Patient advocates called on state regulators Tuesday to force health insurers to cover certain autism treatments.
Consumer Watchdog in Santa Monica sent a letter to Cindy Ehnes, executive director of the state Department of Managed Health Care, and her boss, Gov. Arnold Schwarzenegger, expressing concern about delays in resolving coverage complaints from parents of autistic children.
The parents say insurers are refusing to cover needed behavioral therapy for their children. But, the parents say, when they took their complaints to the department, it sat on them for months.
Consumer Watchdog founder Harvey Rosenfield said in the letter that state laws require the department to take swift action on the parents' complaints and that delays could exacerbate the children's condition.
Autism is a disorder that impairs communication and socialization. Its cause is unknown. There is no cure. But experts and public health authorities say that the disputed behavioral therapy is effective, especially when started at an early age, at mitigating symptoms and improving self-sufficiency.
The department had been sending disputes over the treatment to panels of independent physicians. Increasingly over the last year, those panels had been deciding that the treatments were medically necessary, and the insurers were made to pay.

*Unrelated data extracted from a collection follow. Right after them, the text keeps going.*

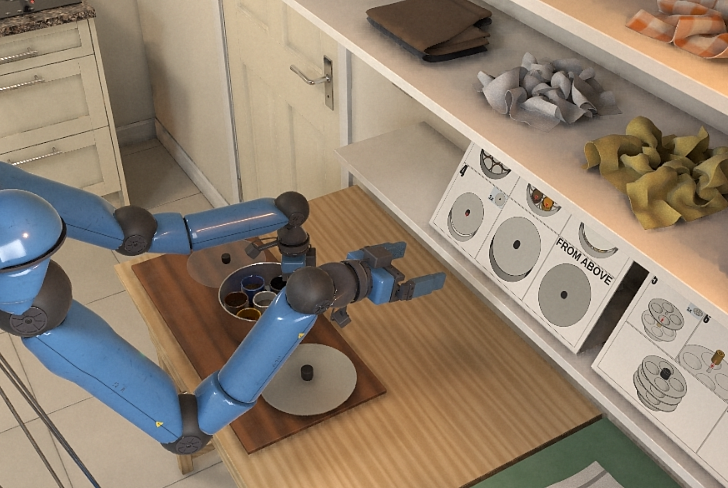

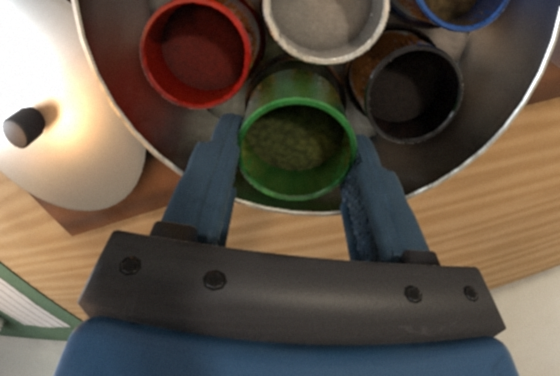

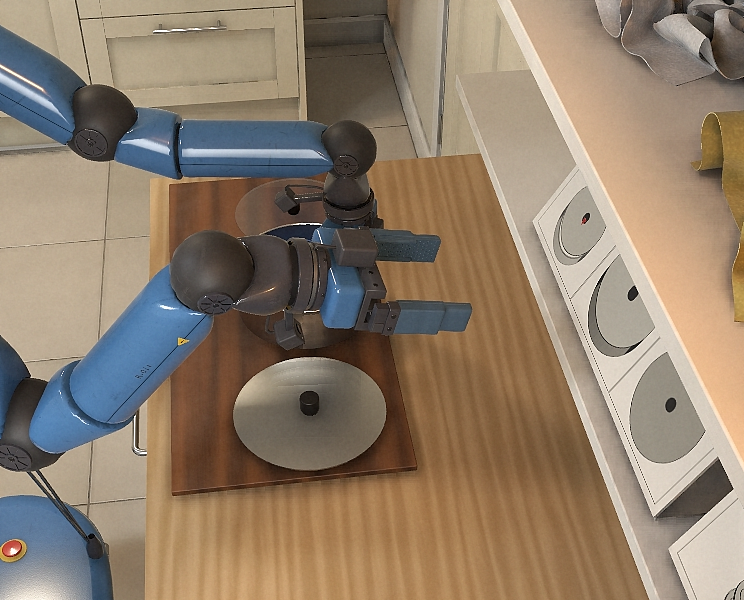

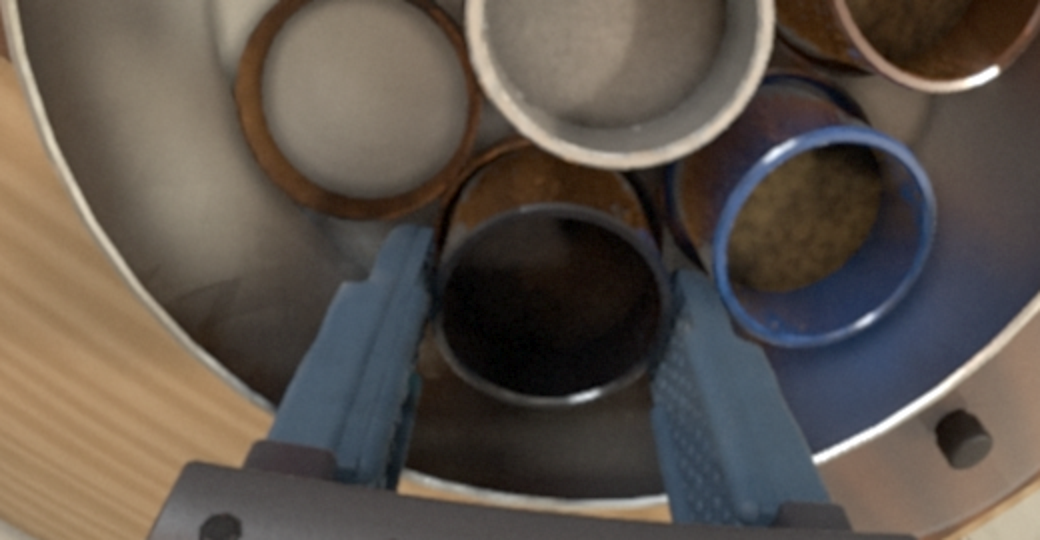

Then, late last year, Kaiser Permanente, the state's largest nonprofit health insurer, changed its rationale for denying the coverage.
Instead of saying the treatment is not medically necessary, Kaiser now says the therapy is not covered because it is educational and not medical.
The new tactic prompted the department to put several treatment disputes on hold while it considered how to respond.
"The proper handling of Independent Medical Reviews for autism coverage has been a high priority for the DMHC, and the issues in these cases are highly complex, as are most issues concerning autism," said Department of Managed Health Care spokeswoman Lynne Randolph.
"Children with autism and their families deserve a complete examination by the DMHC of all complexities of these cases, which is what we have been providing," Randolph said.
The department's reconsideration of the disputes stoked concern among parents and patient advocates that it might allow insurers to avoid covering the treatments.
Rosenfield threatened to sue the department if it retreated.